Будучи выходцем из-под Череповца, он долго ломал голову над тем, чем может помочь родному краю. Деревенская нищета, знакомая с детства, не давала ему покоя. Николай закончил факультет естественных наук университета и на основе изучения природных и климатических условий (он служил мировым посредником у себя в уезде) пришел к твердому выводу: будущее сельского хозяйства северной Руси — в молочном животноводстве, поскольку заливные луга давали много дешевого сена. Кроме того, 210 постных дней в году создавали проблему, что делать с молоком. Ведь его нельзя было долго хранить.

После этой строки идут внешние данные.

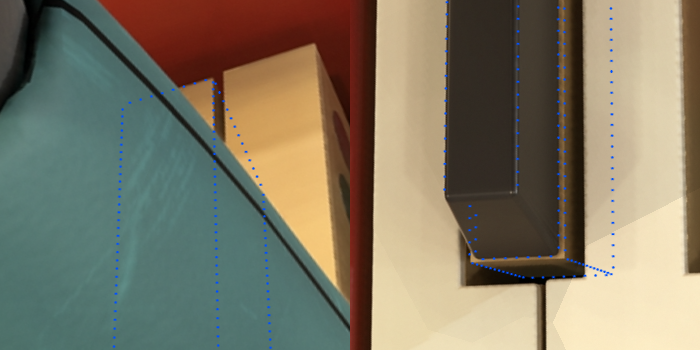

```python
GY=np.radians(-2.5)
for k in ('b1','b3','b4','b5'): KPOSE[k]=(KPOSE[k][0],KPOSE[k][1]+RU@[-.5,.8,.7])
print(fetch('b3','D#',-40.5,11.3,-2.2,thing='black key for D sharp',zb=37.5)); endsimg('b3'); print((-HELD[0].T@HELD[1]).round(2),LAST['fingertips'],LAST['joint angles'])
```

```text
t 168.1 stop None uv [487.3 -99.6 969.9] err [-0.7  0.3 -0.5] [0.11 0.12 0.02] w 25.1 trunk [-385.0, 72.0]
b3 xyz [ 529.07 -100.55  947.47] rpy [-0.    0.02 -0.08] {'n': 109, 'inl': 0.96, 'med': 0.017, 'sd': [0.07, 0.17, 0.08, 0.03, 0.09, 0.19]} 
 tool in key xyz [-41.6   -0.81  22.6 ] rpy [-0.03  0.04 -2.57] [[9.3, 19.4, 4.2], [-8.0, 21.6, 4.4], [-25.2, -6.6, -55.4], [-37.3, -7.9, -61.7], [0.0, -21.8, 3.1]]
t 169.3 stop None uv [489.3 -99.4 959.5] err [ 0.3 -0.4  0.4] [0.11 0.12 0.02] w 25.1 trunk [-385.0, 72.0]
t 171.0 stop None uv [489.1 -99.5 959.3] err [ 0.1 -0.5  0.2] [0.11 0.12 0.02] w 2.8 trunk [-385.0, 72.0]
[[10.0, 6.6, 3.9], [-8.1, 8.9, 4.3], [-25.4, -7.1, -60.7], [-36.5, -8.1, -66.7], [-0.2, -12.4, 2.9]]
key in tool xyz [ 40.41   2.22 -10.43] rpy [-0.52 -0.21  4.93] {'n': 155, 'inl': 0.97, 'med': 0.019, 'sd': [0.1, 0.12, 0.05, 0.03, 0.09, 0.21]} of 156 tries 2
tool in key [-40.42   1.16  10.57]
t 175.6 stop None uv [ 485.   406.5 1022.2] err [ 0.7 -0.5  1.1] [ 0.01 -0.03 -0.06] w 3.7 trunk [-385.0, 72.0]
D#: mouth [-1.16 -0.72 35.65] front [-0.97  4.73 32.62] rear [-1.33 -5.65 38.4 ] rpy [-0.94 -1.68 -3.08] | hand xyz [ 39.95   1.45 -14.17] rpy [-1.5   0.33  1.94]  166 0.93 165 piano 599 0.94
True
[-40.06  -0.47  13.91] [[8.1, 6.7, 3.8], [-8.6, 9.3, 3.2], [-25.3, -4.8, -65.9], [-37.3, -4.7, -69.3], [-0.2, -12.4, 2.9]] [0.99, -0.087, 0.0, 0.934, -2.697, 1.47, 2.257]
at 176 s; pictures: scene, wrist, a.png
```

Верещагин отправился изучать молочное дело туда, где оно было поставлено по самым передовым технологиям, — в Швейцарию. Позже он постигал его в Германии и Дании. На альпийских лугах и в долинах пытливый россиянин не только овладел технологиями изготовления различных сыров, но и понял не менее важное условие — крестьянам для успешного ведения дела необходимо объединяться. Как раз в это время в Европе началось кооперативное движение, которое в России назвали артельным. Артель швейцарских фермеров нанимала сыровара, он же и продавал продукцию, а прибыль делили согласно вкладу каждого.

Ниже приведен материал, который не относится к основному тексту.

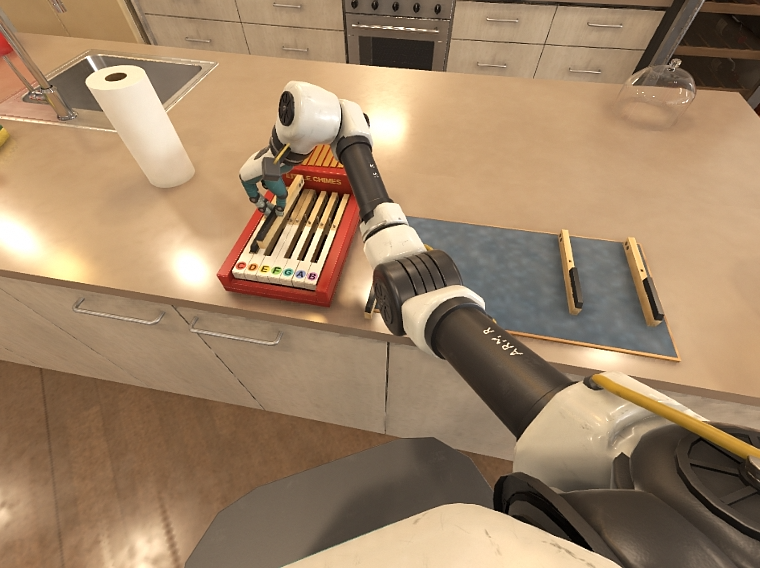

Николай Верещагин, вернувшись в Россию, основал сыроварню в деревне Александровке Тверской губернии (он уехал туда из родных мест ввиду возможности получить помощь из средств Вольного экономического общества), вокруг которой постепенно сложилась разветвленная инфраструктура — два десятка артелей. Пробивной моряк смог получать для своего хозяйства около 80% всех кредитов, выделенных правительством на развитие отечественного молочного хозяйства. За их правильным использованием внимательно следили государственные контролеры, привлекавшие таких специалистов, как Дмитрий Менделеев. Великий химик живо интересовался практическим использованием научных открытий и подружился с Верещагиным, в котором видел своего единомышленника по развитию производственных сил России.

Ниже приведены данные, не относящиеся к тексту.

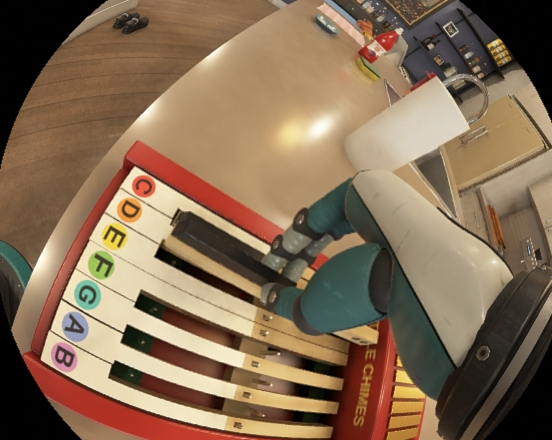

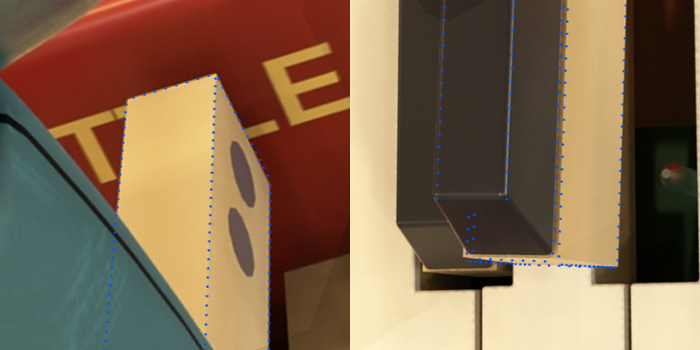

Но Верещагин понимал, что его собственного примера недостаточно, необходимо иметь сотни подготовленных специалистов, чтобы они могли переломить ситуацию в северной русской деревне. И потому активно лоббировал при императорском дворе создание специализированной молочной школы, которая открылась в тверском селе Едимоново в 1871 году при поддержке Министерства финансов, давшего ссуду на 15 000 рублей. В отличие от Европы здесь приходилось обучать не только науке сыроварения и зоотехнике, но и грамоте и счету. Верещагин вскоре понял, что не стоит начинать обучение со швейцарского сыра, который требовал точной технологии, притом что крестьяне норовили сдавать молоко, разведенное водой, или от больной коровы, или в грязной посуде. Эти же проблемы с антисанитарией губили на корню усилия многих артелей. Должно было пройти много времени, чтобы приучить мужика к чистоте и соблюдению всех норм.
Едимоновская школа за четверть века своего существования подготовила около тысячи мастеров-молочников. Выпускники умели изготавливать такие сыры, как бри, камамбер, чеддер и др. Школа старалась зарабатывать деньги — англичане охотно покупали до полусотни тонн честера в год на сумму до 30 000 рублей. Впрочем, учебное заведение окупить себя не могло и после четверти века своего существования закрылось, ввергнув своего основателя в долги, для покрытия которых ему пришлось просить о помощи царя и закладывать родовое имение. При всех своих талантах именно предпринимательского ему не хватало, он не умел извлекать личную прибыль.
Хотя Верещагина звали «апологетом артелей», первые его опыты на этом поприще были скорее неудачны. Так, в Тверской губернии из 14 учрежденных к 1873 году артелей через три года осталось только три. Дело было не только в соблюдении технологий, члены артелей быстро проматывали полученные ссуды, а оборудование оказывалось в руках «кулаков», оборотистых единоличных хозяев. Пришлось вносить в устав требование о безусловном запрете скупки молока со стороны (чтобы не превращать их в спекулятивные предприятия) и привлекать к управлению артелями купцов, хорошо знакомых с рынком. После принятых мер пуд переработанного на масло молока начал приносить артели 51 копейку дополнительной прибыли, а пуд сыра — почти рубль.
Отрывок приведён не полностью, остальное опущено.